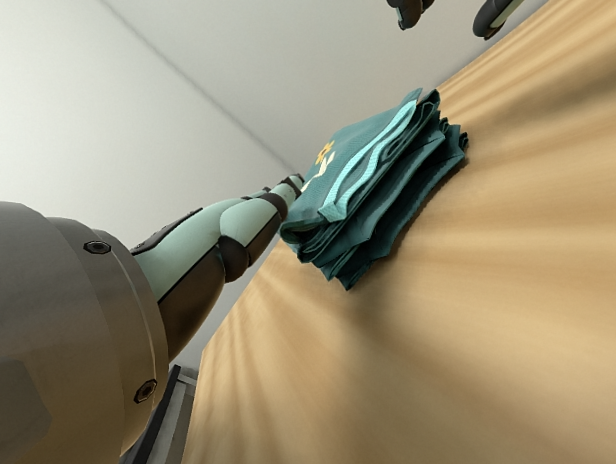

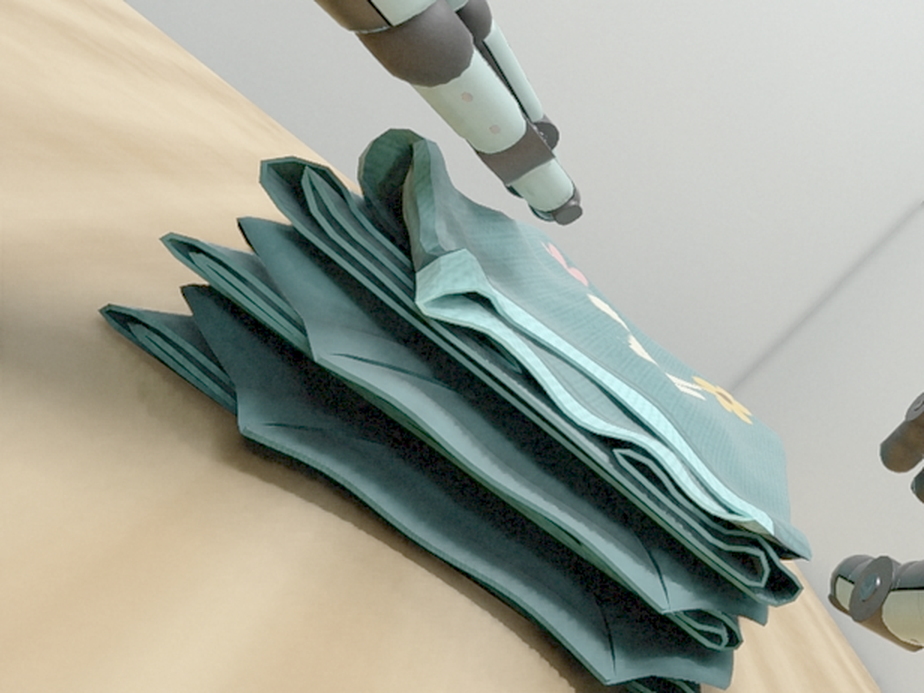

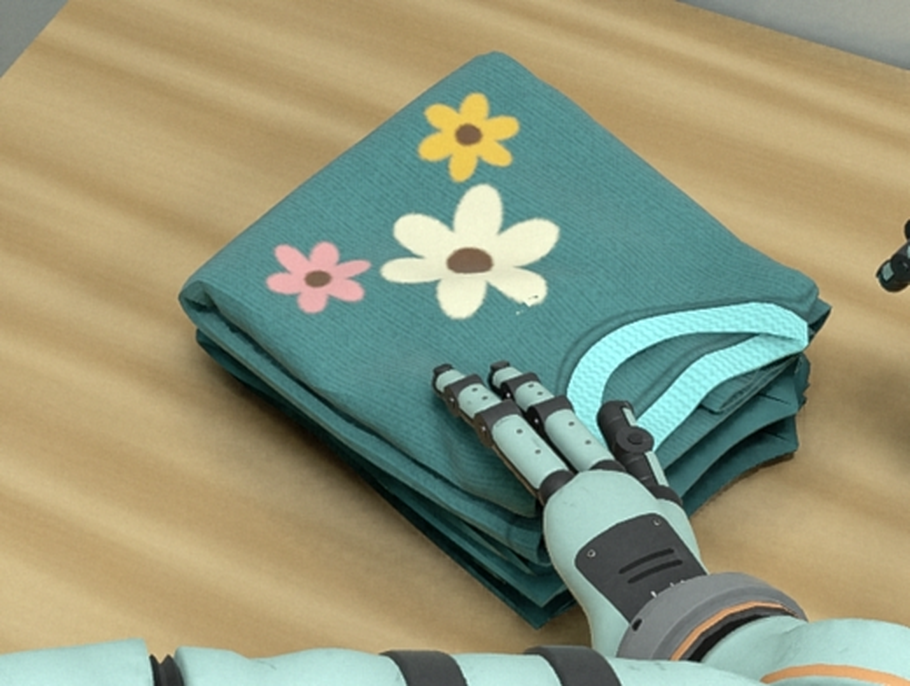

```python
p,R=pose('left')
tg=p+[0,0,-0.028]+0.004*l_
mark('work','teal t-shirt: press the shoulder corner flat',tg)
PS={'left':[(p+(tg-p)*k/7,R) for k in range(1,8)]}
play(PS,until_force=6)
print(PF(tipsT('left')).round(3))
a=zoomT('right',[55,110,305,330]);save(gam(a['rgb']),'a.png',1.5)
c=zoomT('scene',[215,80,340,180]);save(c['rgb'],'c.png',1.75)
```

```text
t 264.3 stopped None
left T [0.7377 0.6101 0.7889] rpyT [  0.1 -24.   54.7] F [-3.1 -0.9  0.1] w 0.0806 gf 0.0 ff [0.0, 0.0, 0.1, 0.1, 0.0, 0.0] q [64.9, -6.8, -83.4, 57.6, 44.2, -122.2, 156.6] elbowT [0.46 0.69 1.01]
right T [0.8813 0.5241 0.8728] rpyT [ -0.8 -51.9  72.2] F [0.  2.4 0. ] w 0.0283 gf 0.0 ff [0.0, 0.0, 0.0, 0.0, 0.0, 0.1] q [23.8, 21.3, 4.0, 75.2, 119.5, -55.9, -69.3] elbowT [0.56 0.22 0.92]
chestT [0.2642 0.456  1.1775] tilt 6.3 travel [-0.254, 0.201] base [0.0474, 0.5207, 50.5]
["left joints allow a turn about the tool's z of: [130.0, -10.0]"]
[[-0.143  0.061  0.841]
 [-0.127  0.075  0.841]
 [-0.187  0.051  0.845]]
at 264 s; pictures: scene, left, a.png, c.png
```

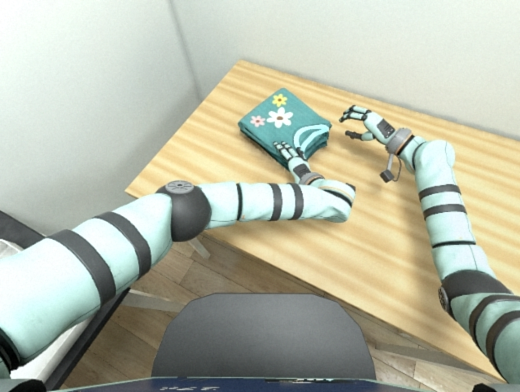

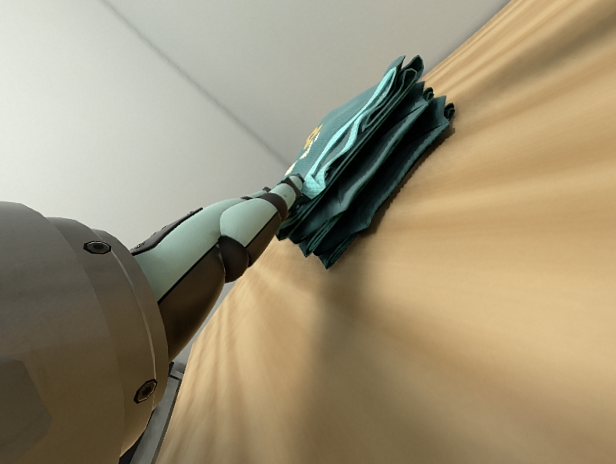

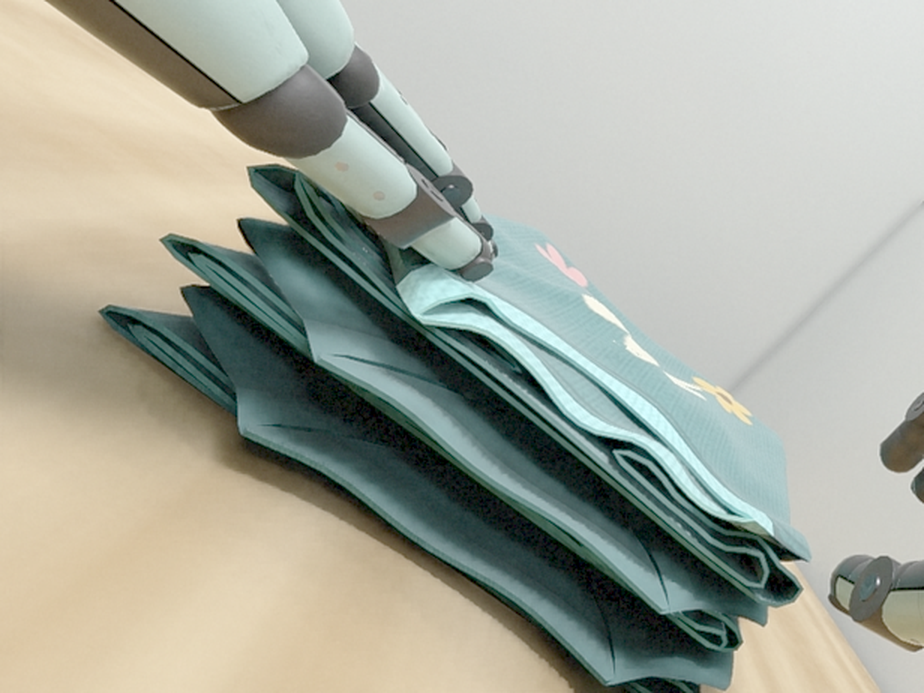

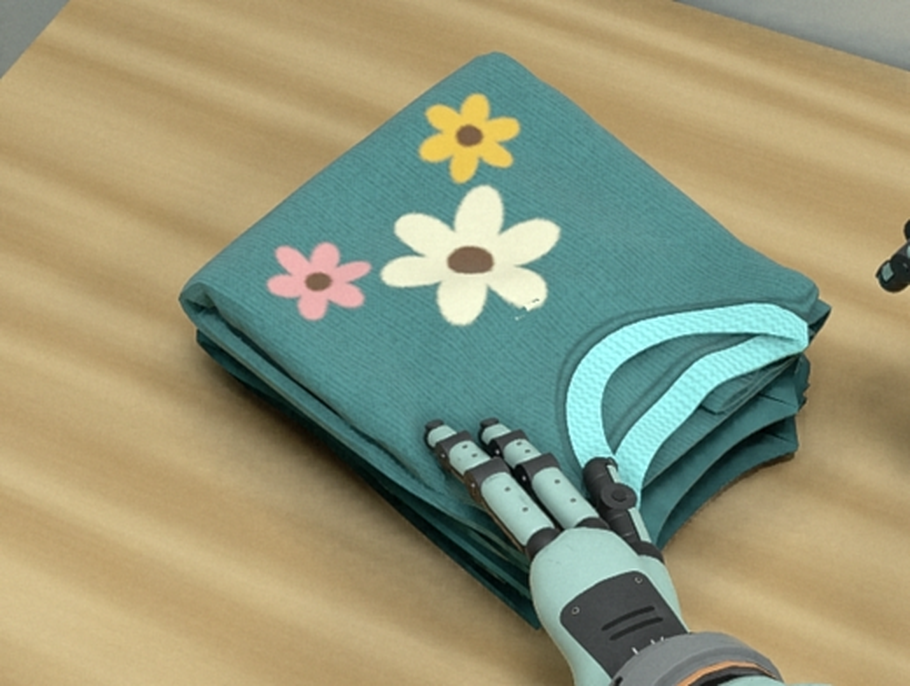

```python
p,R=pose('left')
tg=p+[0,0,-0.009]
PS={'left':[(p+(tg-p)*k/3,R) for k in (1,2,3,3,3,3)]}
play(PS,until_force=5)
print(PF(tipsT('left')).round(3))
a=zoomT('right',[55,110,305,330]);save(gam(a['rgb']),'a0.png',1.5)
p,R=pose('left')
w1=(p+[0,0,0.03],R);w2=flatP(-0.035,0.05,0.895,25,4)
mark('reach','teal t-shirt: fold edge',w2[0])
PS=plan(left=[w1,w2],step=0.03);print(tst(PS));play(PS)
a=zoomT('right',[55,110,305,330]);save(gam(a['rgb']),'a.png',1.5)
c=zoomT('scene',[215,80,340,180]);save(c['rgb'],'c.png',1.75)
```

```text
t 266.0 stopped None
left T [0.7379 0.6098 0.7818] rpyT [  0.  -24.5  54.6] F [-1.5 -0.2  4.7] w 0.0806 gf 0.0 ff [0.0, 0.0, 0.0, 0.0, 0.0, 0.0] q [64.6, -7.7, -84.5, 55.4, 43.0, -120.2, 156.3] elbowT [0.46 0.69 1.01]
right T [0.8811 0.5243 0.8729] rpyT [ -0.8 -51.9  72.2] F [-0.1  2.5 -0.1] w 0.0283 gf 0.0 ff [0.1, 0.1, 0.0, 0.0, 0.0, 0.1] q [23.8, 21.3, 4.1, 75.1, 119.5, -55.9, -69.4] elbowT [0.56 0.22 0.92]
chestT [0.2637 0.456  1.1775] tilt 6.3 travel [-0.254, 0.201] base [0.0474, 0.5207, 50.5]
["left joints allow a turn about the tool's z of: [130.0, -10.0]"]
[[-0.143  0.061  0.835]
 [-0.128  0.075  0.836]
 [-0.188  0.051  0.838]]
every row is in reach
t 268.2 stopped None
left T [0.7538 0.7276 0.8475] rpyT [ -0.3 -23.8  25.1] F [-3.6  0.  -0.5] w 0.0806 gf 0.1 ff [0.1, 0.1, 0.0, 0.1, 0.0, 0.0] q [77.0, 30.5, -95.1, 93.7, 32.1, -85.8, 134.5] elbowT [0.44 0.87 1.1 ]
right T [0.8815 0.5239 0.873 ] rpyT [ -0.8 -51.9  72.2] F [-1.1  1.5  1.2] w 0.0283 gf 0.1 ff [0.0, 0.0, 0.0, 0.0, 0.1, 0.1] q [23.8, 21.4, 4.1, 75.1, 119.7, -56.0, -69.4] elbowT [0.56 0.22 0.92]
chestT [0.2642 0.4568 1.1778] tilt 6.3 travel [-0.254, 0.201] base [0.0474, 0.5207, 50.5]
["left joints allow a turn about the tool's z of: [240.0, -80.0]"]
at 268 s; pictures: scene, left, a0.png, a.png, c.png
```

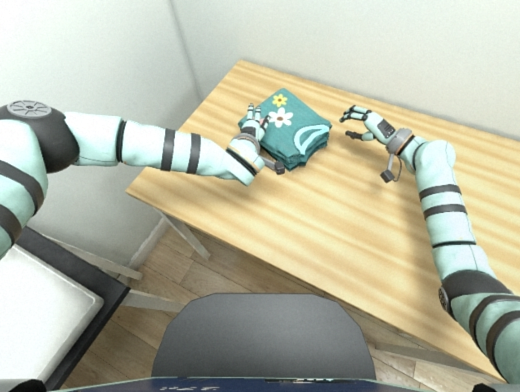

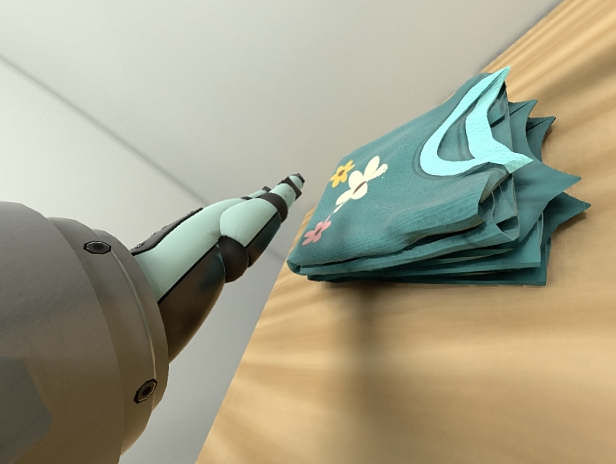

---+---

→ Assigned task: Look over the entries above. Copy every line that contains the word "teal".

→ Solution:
mark('work','teal t-shirt: press the shoulder corner flat',tg)
mark('reach','teal t-shirt: fold edge',w2[0])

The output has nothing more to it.